By 2002, the country was beginning to emerge from the recession, which technically lasted just two quarters. But there remained a deep skepticism about Internet business models, particularly those that were advertiser supported. And yet, as the after-shocks of the 9/11 attacks began to recede, a few brave entrepreneurs began to wade back into the water. One of them was Nick Denton, a former international correspondent for The Financial Times.

I was always a geek. When I was based at the FT in Budapest, I used to get on a little train [to go to] Vienna, which was the closest place you could buy Wired magazine and all the Mac enthusiast magazines.

In ’96 I switched from the investment banking beat to the tech and Internet beat…. I wanted to go to San Francisco. I’d read Wired magazine. I believed that something was happening there, and was actually a little bit disappointed when I arrived. It wasn’t quite what I’d imagined, that South of Market. I’d imagined this digital epicenter where the new web was being born.

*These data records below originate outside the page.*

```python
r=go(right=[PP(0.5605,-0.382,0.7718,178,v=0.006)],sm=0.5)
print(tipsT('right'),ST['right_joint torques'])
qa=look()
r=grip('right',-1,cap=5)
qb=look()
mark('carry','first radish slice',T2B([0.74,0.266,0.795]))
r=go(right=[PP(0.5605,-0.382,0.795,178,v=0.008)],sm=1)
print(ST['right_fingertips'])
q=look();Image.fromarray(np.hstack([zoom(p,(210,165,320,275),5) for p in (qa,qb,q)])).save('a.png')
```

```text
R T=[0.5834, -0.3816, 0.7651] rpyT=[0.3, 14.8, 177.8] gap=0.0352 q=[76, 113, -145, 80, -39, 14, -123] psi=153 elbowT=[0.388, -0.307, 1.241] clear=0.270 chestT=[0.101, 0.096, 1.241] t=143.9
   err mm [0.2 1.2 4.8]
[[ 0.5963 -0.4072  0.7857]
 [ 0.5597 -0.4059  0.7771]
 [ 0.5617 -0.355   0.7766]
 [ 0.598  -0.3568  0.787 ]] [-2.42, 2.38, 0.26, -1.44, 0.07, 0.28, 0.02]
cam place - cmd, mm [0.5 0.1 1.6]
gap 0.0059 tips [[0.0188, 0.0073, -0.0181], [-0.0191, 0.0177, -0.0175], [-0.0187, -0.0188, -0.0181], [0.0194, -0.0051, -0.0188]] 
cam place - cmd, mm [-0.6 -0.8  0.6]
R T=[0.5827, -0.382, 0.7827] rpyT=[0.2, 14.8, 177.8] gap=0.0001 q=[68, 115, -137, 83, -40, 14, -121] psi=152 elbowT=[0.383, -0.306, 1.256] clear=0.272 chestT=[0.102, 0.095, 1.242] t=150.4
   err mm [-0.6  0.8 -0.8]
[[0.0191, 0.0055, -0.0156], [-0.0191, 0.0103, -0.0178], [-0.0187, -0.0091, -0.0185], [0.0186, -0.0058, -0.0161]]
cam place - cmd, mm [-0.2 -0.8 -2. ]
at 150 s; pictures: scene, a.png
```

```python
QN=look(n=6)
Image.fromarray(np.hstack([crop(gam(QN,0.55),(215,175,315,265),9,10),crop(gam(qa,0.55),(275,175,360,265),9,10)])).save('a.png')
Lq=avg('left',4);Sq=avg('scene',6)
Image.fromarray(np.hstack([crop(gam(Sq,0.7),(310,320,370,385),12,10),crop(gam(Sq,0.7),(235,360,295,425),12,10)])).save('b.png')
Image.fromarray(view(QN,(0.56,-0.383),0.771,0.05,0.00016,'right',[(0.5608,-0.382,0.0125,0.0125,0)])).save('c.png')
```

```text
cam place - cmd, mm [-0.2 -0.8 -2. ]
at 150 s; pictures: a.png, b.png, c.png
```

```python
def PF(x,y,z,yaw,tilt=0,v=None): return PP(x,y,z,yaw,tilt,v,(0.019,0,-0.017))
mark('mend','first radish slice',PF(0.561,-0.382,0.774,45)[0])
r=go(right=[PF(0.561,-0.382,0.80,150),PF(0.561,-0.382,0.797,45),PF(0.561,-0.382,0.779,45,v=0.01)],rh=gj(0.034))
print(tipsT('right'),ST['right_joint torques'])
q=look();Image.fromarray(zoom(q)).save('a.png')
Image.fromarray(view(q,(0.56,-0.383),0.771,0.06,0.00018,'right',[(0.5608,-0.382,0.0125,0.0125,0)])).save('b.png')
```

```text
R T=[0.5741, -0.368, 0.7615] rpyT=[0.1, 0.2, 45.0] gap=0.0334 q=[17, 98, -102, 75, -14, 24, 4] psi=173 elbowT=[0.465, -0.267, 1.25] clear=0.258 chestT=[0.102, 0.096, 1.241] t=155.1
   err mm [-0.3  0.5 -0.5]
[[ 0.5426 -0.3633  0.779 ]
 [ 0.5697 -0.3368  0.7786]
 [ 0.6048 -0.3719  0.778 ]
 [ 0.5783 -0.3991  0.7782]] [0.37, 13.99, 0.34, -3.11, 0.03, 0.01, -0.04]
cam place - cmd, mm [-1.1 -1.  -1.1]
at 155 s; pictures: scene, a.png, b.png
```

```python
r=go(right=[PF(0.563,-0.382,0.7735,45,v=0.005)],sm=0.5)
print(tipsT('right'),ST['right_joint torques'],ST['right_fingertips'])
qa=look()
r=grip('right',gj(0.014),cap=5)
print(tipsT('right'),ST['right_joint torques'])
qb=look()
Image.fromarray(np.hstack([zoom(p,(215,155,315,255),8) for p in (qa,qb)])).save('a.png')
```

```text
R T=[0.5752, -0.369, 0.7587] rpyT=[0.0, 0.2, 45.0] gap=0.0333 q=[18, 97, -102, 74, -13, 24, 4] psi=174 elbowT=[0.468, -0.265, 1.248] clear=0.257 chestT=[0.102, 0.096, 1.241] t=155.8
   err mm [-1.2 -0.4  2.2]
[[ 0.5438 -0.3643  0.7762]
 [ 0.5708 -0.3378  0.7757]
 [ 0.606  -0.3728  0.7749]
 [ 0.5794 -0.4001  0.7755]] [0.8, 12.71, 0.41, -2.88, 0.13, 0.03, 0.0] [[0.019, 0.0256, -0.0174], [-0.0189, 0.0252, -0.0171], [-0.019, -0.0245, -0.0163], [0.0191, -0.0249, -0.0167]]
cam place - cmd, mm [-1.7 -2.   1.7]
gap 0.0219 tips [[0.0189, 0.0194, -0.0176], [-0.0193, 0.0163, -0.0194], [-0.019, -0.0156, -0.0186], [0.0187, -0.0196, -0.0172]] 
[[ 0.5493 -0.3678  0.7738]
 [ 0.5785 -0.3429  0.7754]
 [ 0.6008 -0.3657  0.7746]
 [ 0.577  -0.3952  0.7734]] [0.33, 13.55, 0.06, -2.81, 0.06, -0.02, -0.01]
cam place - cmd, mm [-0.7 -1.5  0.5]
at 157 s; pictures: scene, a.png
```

It actually seemed to be inhabited by a few homeless people, and maybe two or three people who could have conceivably been web designers. But I still believed. I closed my mind to the visual evidence.

…Before leaving the FT, Richard Lambert, who was the editor at the FT at the time, asked me when I was in San Francisco to “tell us what we should be doing.” I wrote a memo, which unfortunately I’ve lost. It said it is pointless for us to report what others had [already] done better. We should be seeking to add value, and where others have done a story better, we should link to them. This was…

Heresy.

It was heresy. It was revolutionary. Unfortunately, it was still sort of revolutionary in the newspaper world 10 years later. That was the extraordinary thing. The extraordinary thing was not that it was revolutionary then. The extraordinary thing was that it was still revolutionary and still sort of is now — that newspapers insist on rehashing stories that have been better covered elsewhere, instead of taking and moving the story forward. There’s still a huge amount of duplication in the efforts of the news industry.

netscape-andreesen-ap

Nick Denton, Arianna Huffington, and the Financial Times’ John Gapper, 2011. (CC/FT)
Denton stayed in San Francisco, where he became friendly with the pioneers of blogging — Dave Winer, Evan Williams, and Meg Hourihan — and started several businesses, including a news search engine called Moreover and something called Newsblogger.

The idea of Newsblogger was that you would consume and write about the news at the same time. It was actually very much ahead of its time. It was something like what we’re doing now in many ways. The act of reading and writing — in a truly interactive news environment — cannot be separated. They have been separated, but they cannot be usefully separated.

He continued through this period as a serial entrepreneur, attempting to buy Blogger and then resigning from Moreover. He took up personal political blogging after 9/11, and also wrote self-disparagingly about the whole dot-com boom and bust, including his and others’ roles in it. He moved to New York in the spring of 2002, and founded Gawker as a side project.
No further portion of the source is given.